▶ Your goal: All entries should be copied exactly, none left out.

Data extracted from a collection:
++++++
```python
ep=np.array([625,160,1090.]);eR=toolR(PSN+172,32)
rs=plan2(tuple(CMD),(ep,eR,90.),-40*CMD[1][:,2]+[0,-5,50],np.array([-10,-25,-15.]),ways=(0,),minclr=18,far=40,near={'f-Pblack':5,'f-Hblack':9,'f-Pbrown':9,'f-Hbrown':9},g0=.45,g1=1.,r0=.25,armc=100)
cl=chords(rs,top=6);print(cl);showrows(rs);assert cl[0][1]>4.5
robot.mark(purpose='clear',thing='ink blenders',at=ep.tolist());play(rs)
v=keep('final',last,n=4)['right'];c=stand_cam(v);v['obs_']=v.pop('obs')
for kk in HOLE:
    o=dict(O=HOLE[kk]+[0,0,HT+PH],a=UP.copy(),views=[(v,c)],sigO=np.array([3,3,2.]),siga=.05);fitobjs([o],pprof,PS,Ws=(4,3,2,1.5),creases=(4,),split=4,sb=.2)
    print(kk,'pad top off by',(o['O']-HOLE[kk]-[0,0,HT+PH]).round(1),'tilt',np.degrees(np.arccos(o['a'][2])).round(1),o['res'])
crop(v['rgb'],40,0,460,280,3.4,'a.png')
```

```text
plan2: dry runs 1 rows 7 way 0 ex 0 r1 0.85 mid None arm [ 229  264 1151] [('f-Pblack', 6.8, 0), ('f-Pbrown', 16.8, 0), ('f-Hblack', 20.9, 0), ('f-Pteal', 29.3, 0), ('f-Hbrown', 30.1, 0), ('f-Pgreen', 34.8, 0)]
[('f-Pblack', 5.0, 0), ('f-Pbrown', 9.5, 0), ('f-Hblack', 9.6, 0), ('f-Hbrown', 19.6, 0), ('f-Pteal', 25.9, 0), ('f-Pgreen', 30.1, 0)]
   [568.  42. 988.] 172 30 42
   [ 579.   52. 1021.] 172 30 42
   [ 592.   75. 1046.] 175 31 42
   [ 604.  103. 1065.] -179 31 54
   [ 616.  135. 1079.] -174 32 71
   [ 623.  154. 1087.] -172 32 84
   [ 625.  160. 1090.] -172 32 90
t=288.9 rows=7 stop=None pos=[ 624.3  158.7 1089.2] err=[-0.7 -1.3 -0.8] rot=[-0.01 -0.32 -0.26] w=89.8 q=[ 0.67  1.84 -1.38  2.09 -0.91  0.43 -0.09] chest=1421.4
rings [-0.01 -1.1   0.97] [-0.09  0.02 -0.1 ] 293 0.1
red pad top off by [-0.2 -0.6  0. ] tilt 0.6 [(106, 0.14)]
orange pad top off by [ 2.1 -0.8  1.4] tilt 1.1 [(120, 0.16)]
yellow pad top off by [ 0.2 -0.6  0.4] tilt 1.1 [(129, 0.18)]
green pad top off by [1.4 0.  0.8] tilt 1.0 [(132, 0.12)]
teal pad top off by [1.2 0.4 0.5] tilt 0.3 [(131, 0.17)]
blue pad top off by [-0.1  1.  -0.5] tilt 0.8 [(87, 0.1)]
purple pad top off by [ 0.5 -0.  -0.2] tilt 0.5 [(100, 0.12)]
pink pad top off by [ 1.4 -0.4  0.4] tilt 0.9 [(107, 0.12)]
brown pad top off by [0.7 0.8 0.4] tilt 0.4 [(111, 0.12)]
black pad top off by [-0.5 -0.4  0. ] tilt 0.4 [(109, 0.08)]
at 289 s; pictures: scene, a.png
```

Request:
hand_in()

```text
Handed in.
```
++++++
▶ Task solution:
```python
ep=np.array([625,160,1090.]);eR=toolR(PSN+172,32)
rs=plan2(tuple(CMD),(ep,eR,90.),-40*CMD[1][:,2]+[0,-5,50],np.array([-10,-25,-15.]),ways=(0,),minclr=18,far=40,near={'f-Pblack':5,'f-Hblack':9,'f-Pbrown':9,'f-Hbrown':9},g0=.45,g1=1.,r0=.25,armc=100)
cl=chords(rs,top=6);print(cl);showrows(rs);assert cl[0][1]>4.5
robot.mark(purpose='clear',thing='ink blenders',at=ep.tolist());play(rs)
v=keep('final',last,n=4)['right'];c=stand_cam(v);v['obs_']=v.pop('obs')
for kk in HOLE:
    o=dict(O=HOLE[kk]+[0,0,HT+PH],a=UP.copy(),views=[(v,c)],sigO=np.array([3,3,2.]),siga=.05);fitobjs([o],pprof,PS,Ws=(4,3,2,1.5),creases=(4,),split=4,sb=.2)
    print(kk,'pad top off by',(o['O']-HOLE[kk]-[0,0,HT+PH]).round(1),'tilt',np.degrees(np.arccos(o['a'][2])).round(1),o['res'])
crop(v['rgb'],40,0,460,280,3.4,'a.png')
```

```text
plan2: dry runs 1 rows 7 way 0 ex 0 r1 0.85 mid None arm [ 229  264 1151] [('f-Pblack', 6.8, 0), ('f-Pbrown', 16.8, 0), ('f-Hblack', 20.9, 0), ('f-Pteal', 29.3, 0), ('f-Hbrown', 30.1, 0), ('f-Pgreen', 34.8, 0)]
[('f-Pblack', 5.0, 0), ('f-Pbrown', 9.5, 0), ('f-Hblack', 9.6, 0), ('f-Hbrown', 19.6, 0), ('f-Pteal', 25.9, 0), ('f-Pgreen', 30.1, 0)]
   [568.  42. 988.] 172 30 42
   [ 579.   52. 1021.] 172 30 42
   [ 592.   75. 1046.] 175 31 42
   [ 604.  103. 1065.] -179 31 54
   [ 616.  135. 1079.] -174 32 71
   [ 623.  154. 1087.] -172 32 84
   [ 625.  160. 1090.] -172 32 90
t=288.9 rows=7 stop=None pos=[ 624.3  158.7 1089.2] err=[-0.7 -1.3 -0.8] rot=[-0.01 -0.32 -0.26] w=89.8 q=[ 0.67  1.84 -1.38  2.09 -0.91  0.43 -0.09] chest=1421.4
rings [-0.01 -1.1   0.97] [-0.09  0.02 -0.1 ] 293 0.1
red pad top off by [-0.2 -0.6  0. ] tilt 0.6 [(106, 0.14)]
orange pad top off by [ 2.1 -0.8  1.4] tilt 1.1 [(120, 0.16)]
yellow pad top off by [ 0.2 -0.6  0.4] tilt 1.1 [(129, 0.18)]
green pad top off by [1.4 0.  0.8] tilt 1.0 [(132, 0.12)]
teal pad top off by [1.2 0.4 0.5] tilt 0.3 [(131, 0.17)]
blue pad top off by [-0.1  1.  -0.5] tilt 0.8 [(87, 0.1)]
purple pad top off by [ 0.5 -0.  -0.2] tilt 0.5 [(100, 0.12)]
pink pad top off by [ 1.4 -0.4  0.4] tilt 0.9 [(107, 0.12)]
brown pad top off by [0.7 0.8 0.4] tilt 0.4 [(111, 0.12)]
black pad top off by [-0.5 -0.4  0. ] tilt 0.4 [(109, 0.08)]
at 289 s; pictures: scene, a.png
```

Request:
hand_in()

```text
Handed in.
```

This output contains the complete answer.